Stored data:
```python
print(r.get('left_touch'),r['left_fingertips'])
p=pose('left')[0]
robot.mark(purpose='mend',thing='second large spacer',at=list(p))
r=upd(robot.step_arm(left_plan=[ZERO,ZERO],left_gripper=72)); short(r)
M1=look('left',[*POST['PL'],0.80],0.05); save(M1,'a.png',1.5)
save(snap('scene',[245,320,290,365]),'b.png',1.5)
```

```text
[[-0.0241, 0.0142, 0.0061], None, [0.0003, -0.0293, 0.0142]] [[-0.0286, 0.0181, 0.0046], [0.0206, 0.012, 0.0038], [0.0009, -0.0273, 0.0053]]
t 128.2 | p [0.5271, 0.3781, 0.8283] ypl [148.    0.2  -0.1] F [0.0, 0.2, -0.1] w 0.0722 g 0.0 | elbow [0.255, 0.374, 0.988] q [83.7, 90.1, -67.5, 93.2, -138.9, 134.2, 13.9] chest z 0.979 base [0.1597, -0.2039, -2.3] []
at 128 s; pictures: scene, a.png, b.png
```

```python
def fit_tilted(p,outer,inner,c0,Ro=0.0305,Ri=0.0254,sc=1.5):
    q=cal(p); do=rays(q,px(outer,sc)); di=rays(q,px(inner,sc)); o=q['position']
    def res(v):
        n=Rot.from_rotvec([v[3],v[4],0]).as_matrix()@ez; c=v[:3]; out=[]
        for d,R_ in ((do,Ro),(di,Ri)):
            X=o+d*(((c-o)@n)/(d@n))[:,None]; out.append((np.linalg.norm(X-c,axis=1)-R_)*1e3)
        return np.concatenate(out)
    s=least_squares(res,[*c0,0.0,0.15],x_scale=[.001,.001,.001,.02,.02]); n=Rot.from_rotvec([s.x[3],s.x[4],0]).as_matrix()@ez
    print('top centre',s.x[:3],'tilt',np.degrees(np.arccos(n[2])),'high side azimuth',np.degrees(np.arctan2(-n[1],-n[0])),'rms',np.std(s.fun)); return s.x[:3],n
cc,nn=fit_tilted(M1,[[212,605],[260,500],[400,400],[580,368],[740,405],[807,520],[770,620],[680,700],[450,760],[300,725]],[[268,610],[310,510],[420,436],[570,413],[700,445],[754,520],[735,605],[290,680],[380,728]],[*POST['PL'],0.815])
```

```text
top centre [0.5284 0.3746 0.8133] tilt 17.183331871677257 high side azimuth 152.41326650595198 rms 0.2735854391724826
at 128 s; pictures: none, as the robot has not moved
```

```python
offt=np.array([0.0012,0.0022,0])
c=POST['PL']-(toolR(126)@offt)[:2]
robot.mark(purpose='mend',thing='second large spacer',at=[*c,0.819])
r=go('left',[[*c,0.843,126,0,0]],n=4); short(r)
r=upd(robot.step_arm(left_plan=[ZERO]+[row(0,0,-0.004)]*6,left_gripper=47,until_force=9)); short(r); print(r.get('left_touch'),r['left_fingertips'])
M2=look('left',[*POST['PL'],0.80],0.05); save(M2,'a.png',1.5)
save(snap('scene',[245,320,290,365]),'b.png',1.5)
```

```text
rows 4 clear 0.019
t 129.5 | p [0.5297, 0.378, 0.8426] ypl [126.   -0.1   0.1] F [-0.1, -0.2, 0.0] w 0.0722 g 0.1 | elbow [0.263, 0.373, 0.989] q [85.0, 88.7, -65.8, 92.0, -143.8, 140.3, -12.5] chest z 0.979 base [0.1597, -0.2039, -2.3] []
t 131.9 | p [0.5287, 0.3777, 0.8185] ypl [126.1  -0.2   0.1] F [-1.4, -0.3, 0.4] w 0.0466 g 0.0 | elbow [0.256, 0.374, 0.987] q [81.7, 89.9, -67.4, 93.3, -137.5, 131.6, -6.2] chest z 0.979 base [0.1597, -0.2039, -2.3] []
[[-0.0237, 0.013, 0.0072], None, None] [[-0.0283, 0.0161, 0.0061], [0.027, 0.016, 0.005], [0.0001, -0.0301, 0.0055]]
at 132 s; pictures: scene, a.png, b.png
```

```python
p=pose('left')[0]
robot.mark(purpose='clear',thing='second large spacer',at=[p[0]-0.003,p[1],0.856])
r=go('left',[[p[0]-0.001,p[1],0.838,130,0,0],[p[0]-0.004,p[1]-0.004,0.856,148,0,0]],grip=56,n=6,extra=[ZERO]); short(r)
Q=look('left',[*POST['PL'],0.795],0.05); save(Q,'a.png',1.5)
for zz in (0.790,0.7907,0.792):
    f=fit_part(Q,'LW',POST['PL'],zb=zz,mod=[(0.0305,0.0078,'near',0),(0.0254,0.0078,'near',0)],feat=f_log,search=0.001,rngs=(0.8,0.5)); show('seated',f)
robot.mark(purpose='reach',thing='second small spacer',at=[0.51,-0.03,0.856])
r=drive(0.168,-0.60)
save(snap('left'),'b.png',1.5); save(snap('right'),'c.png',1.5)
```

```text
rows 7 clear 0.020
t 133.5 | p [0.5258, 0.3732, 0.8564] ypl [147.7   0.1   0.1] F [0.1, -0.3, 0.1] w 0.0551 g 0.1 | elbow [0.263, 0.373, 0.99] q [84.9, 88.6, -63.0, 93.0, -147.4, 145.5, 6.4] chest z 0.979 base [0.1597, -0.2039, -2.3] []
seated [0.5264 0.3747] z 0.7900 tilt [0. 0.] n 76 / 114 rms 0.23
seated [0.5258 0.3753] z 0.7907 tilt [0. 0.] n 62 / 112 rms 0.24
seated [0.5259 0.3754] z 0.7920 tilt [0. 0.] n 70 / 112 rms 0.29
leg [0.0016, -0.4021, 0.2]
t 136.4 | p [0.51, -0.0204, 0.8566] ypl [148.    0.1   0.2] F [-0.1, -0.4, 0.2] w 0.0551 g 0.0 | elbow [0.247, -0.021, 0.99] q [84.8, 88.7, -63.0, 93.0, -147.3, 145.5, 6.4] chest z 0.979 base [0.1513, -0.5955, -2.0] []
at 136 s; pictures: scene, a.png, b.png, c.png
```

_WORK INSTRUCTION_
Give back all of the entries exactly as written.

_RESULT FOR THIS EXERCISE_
```python
print(r.get('left_touch'),r['left_fingertips'])
p=pose('left')[0]
robot.mark(purpose='mend',thing='second large spacer',at=list(p))
r=upd(robot.step_arm(left_plan=[ZERO,ZERO],left_gripper=72)); short(r)
M1=look('left',[*POST['PL'],0.80],0.05); save(M1,'a.png',1.5)
save(snap('scene',[245,320,290,365]),'b.png',1.5)
```

```text
[[-0.0241, 0.0142, 0.0061], None, [0.0003, -0.0293, 0.0142]] [[-0.0286, 0.0181, 0.0046], [0.0206, 0.012, 0.0038], [0.0009, -0.0273, 0.0053]]
t 128.2 | p [0.5271, 0.3781, 0.8283] ypl [148.    0.2  -0.1] F [0.0, 0.2, -0.1] w 0.0722 g 0.0 | elbow [0.255, 0.374, 0.988] q [83.7, 90.1, -67.5, 93.2, -138.9, 134.2, 13.9] chest z 0.979 base [0.1597, -0.2039, -2.3] []
at 128 s; pictures: scene, a.png, b.png
```

```python
def fit_tilted(p,outer,inner,c0,Ro=0.0305,Ri=0.0254,sc=1.5):
    q=cal(p); do=rays(q,px(outer,sc)); di=rays(q,px(inner,sc)); o=q['position']
    def res(v):
        n=Rot.from_rotvec([v[3],v[4],0]).as_matrix()@ez; c=v[:3]; out=[]
        for d,R_ in ((do,Ro),(di,Ri)):
            X=o+d*(((c-o)@n)/(d@n))[:,None]; out.append((np.linalg.norm(X-c,axis=1)-R_)*1e3)
        return np.concatenate(out)
    s=least_squares(res,[*c0,0.0,0.15],x_scale=[.001,.001,.001,.02,.02]); n=Rot.from_rotvec([s.x[3],s.x[4],0]).as_matrix()@ez
    print('top centre',s.x[:3],'tilt',np.degrees(np.arccos(n[2])),'high side azimuth',np.degrees(np.arctan2(-n[1],-n[0])),'rms',np.std(s.fun)); return s.x[:3],n
cc,nn=fit_tilted(M1,[[212,605],[260,500],[400,400],[580,368],[740,405],[807,520],[770,620],[680,700],[450,760],[300,725]],[[268,610],[310,510],[420,436],[570,413],[700,445],[754,520],[735,605],[290,680],[380,728]],[*POST['PL'],0.815])
```

```text
top centre [0.5284 0.3746 0.8133] tilt 17.183331871677257 high side azimuth 152.41326650595198 rms 0.2735854391724826
at 128 s; pictures: none, as the robot has not moved
```

```python
offt=np.array([0.0012,0.0022,0])
c=POST['PL']-(toolR(126)@offt)[:2]
robot.mark(purpose='mend',thing='second large spacer',at=[*c,0.819])
r=go('left',[[*c,0.843,126,0,0]],n=4); short(r)
r=upd(robot.step_arm(left_plan=[ZERO]+[row(0,0,-0.004)]*6,left_gripper=47,until_force=9)); short(r); print(r.get('left_touch'),r['left_fingertips'])
M2=look('left',[*POST['PL'],0.80],0.05); save(M2,'a.png',1.5)
save(snap('scene',[245,320,290,365]),'b.png',1.5)
```

```text
rows 4 clear 0.019
t 129.5 | p [0.5297, 0.378, 0.8426] ypl [126.   -0.1   0.1] F [-0.1, -0.2, 0.0] w 0.0722 g 0.1 | elbow [0.263, 0.373, 0.989] q [85.0, 88.7, -65.8, 92.0, -143.8, 140.3, -12.5] chest z 0.979 base [0.1597, -0.2039, -2.3] []
t 131.9 | p [0.5287, 0.3777, 0.8185] ypl [126.1  -0.2   0.1] F [-1.4, -0.3, 0.4] w 0.0466 g 0.0 | elbow [0.256, 0.374, 0.987] q [81.7, 89.9, -67.4, 93.3, -137.5, 131.6, -6.2] chest z 0.979 base [0.1597, -0.2039, -2.3] []
[[-0.0237, 0.013, 0.0072], None, None] [[-0.0283, 0.0161, 0.0061], [0.027, 0.016, 0.005], [0.0001, -0.0301, 0.0055]]
at 132 s; pictures: scene, a.png, b.png
```

```python
p=pose('left')[0]
robot.mark(purpose='clear',thing='second large spacer',at=[p[0]-0.003,p[1],0.856])
r=go('left',[[p[0]-0.001,p[1],0.838,130,0,0],[p[0]-0.004,p[1]-0.004,0.856,148,0,0]],grip=56,n=6,extra=[ZERO]); short(r)
Q=look('left',[*POST['PL'],0.795],0.05); save(Q,'a.png',1.5)
for zz in (0.790,0.7907,0.792):
    f=fit_part(Q,'LW',POST['PL'],zb=zz,mod=[(0.0305,0.0078,'near',0),(0.0254,0.0078,'near',0)],feat=f_log,search=0.001,rngs=(0.8,0.5)); show('seated',f)
robot.mark(purpose='reach',thing='second small spacer',at=[0.51,-0.03,0.856])
r=drive(0.168,-0.60)
save(snap('left'),'b.png',1.5); save(snap('right'),'c.png',1.5)
```

```text
rows 7 clear 0.020
t 133.5 | p [0.5258, 0.3732, 0.8564] ypl [147.7   0.1   0.1] F [0.1, -0.3, 0.1] w 0.0551 g 0.1 | elbow [0.263, 0.373, 0.99] q [84.9, 88.6, -63.0, 93.0, -147.4, 145.5, 6.4] chest z 0.979 base [0.1597, -0.2039, -2.3] []
seated [0.5264 0.3747] z 0.7900 tilt [0. 0.] n 76 / 114 rms 0.23
seated [0.5258 0.3753] z 0.7907 tilt [0. 0.] n 62 / 112 rms 0.24
seated [0.5259 0.3754] z 0.7920 tilt [0. 0.] n 70 / 112 rms 0.29
leg [0.0016, -0.4021, 0.2]
t 136.4 | p [0.51, -0.0204, 0.8566] ypl [148.    0.1   0.2] F [-0.1, -0.4, 0.2] w 0.0551 g 0.0 | elbow [0.247, -0.021, 0.99] q [84.8, 88.7, -63.0, 93.0, -147.3, 145.5, 6.4] chest z 0.979 base [0.1513, -0.5955, -2.0] []
at 136 s; pictures: scene, a.png, b.png, c.png
```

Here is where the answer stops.